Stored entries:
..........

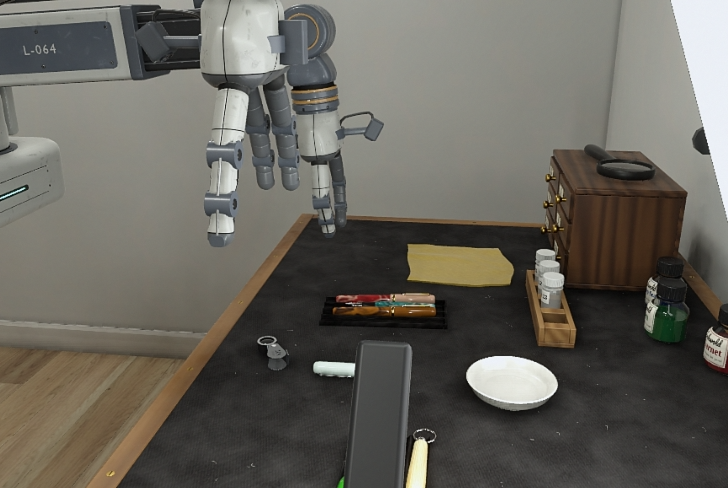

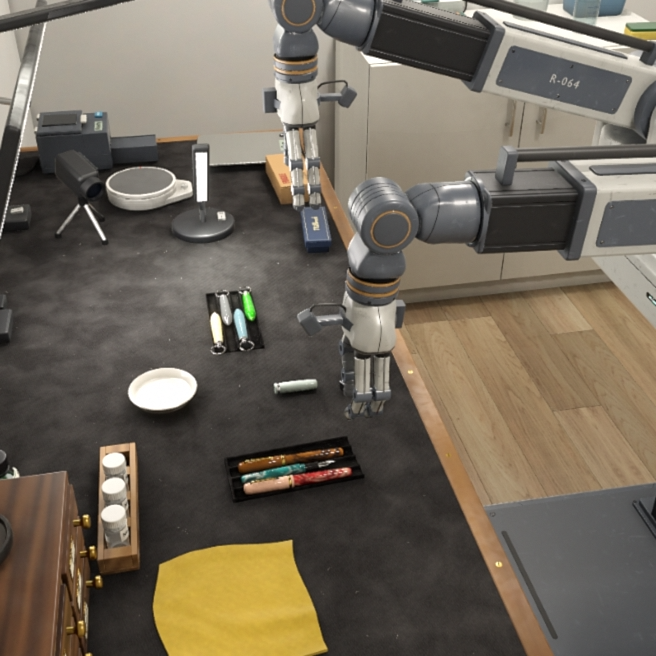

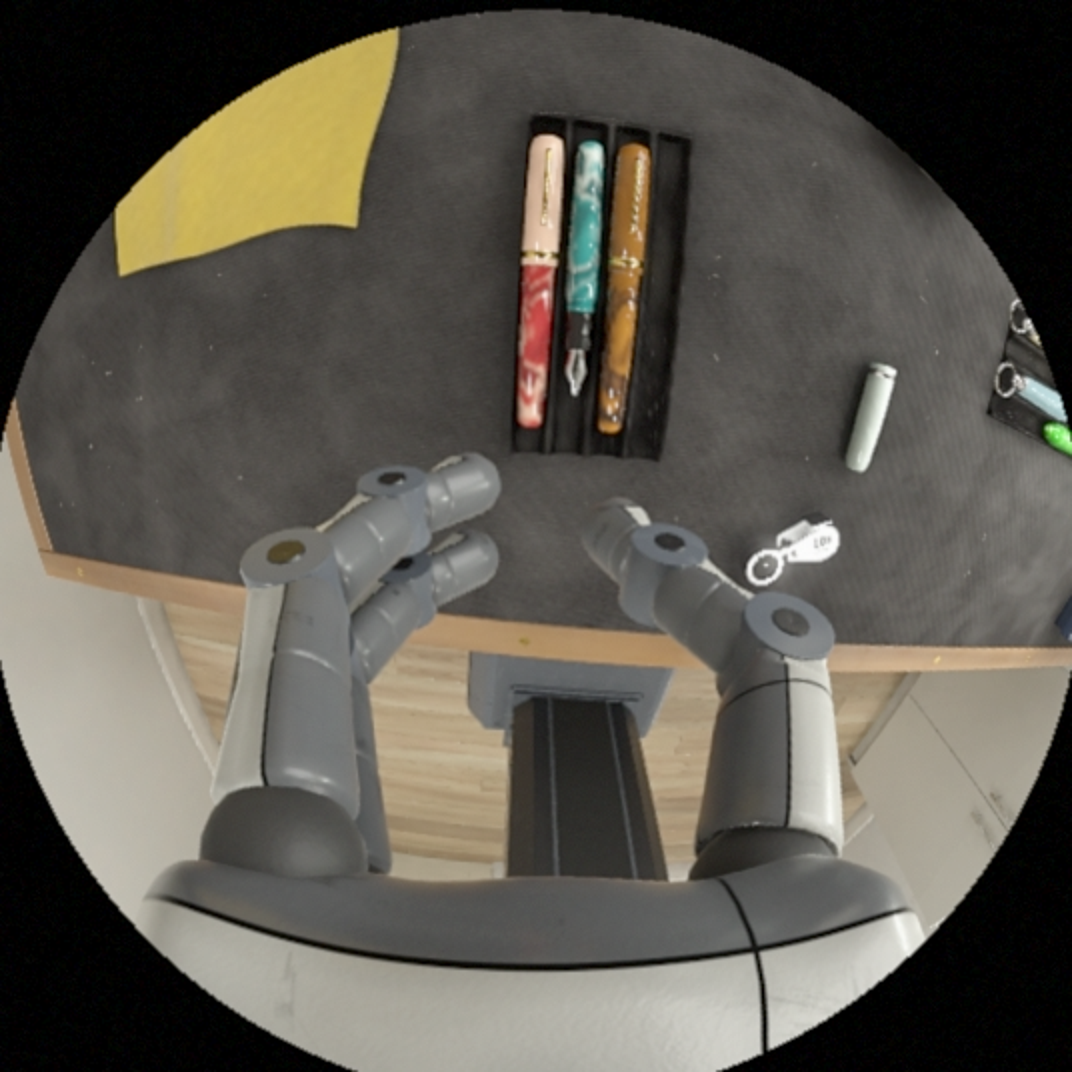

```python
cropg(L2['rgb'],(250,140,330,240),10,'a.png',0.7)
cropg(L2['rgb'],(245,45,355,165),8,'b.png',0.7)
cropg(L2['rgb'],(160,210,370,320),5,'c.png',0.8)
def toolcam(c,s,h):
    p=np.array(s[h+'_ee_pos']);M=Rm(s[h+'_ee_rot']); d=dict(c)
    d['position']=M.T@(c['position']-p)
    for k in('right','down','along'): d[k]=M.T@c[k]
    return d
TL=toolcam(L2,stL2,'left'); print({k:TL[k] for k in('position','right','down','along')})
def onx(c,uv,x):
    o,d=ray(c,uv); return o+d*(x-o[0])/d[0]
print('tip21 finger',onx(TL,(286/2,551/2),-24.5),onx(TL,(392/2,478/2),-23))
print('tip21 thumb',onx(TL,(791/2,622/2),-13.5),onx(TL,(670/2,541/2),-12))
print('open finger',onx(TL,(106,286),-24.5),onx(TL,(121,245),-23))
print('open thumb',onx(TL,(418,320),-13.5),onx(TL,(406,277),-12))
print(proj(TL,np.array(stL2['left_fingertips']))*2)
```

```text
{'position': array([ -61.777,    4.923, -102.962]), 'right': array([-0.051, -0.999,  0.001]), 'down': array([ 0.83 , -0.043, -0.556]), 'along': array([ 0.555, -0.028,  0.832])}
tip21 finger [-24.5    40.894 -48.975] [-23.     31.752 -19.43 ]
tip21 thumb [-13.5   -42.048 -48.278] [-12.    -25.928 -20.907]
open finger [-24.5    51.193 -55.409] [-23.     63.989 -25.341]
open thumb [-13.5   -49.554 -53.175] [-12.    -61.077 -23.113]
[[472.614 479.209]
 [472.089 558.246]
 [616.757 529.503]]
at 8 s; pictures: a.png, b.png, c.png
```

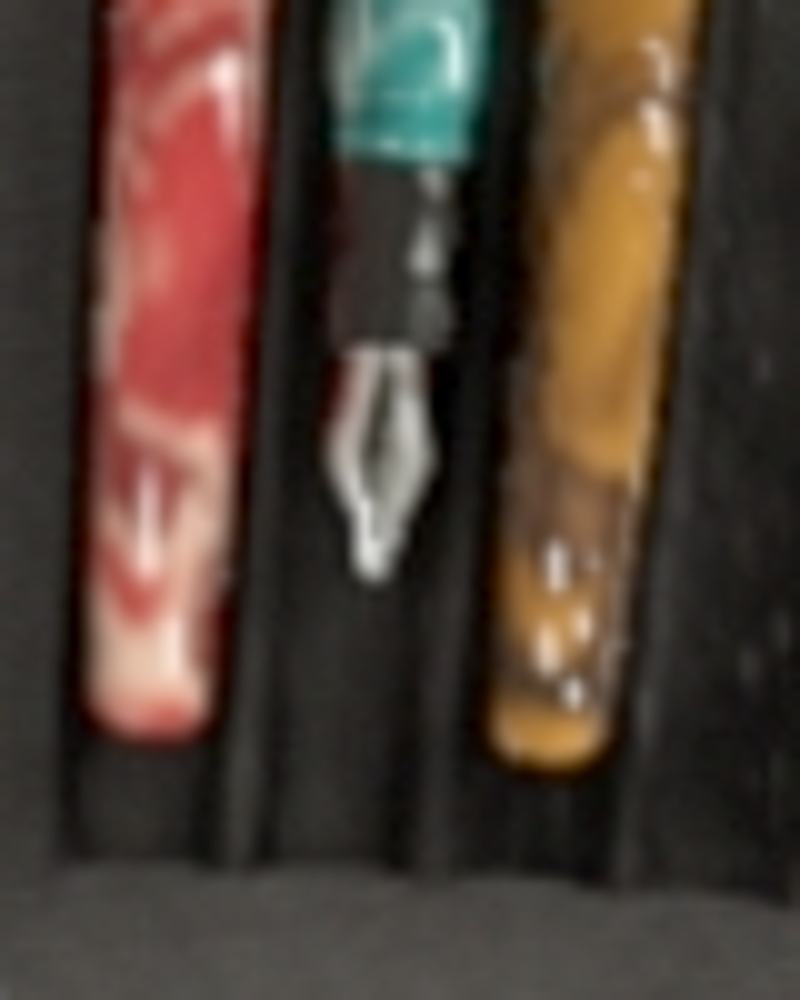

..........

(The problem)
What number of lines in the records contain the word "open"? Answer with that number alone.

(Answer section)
4